Roadkill

Yes, that’s right, I’m writing a leadership lesson about roadkill. As I was driving to an event last night, I was very inspired by the poor animal who died prematurely. Projects are often killed prematurely, leaving quite a mess. Needless project death could be avoided by watching for a few warning signs. 

Watch for roadblocks. Our local interstate is undergoing some major construction. There are barriers dividing the east and westbound lanes. This is a trap for our unknowing wildlife friends, who think they can cross the street. They start across, see an oncoming car, and try to beeline it to the other side.
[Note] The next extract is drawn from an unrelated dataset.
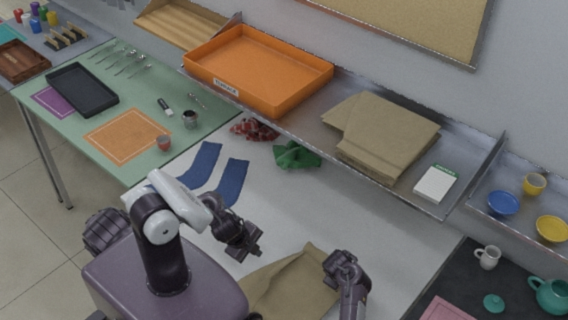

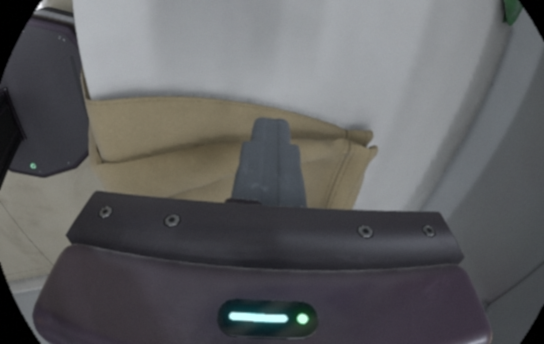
Suddenly, they find themselves stuck between a barrier and a vehicle racing down the road at 80 mph. Project managers at times have a tendency to head down a path and don’t notice the project barriers until it’s too late. These barriers can be anything from unsecured funding to stakeholders consistently disagreeing on requirement interpretation to severe design constraints. These roadblocks can be identified and mitigated through detailed risk analysis sessions. road kill

Understand the road. I can’t tell you how many times I have wanted to explain to animals that if they would just learn to avoid the road, their deaths could be preventable.  A lack of knowledge and understanding about the purpose of the road sends them across to an untimely death. More frequently than should occur, projects move forward into design and construction without enough planning, requirements, and true understanding of what the project is solving. In the project management world, the bulk of the work should be spent planning. More planning on the front saves time (and potential death) as the project progresses.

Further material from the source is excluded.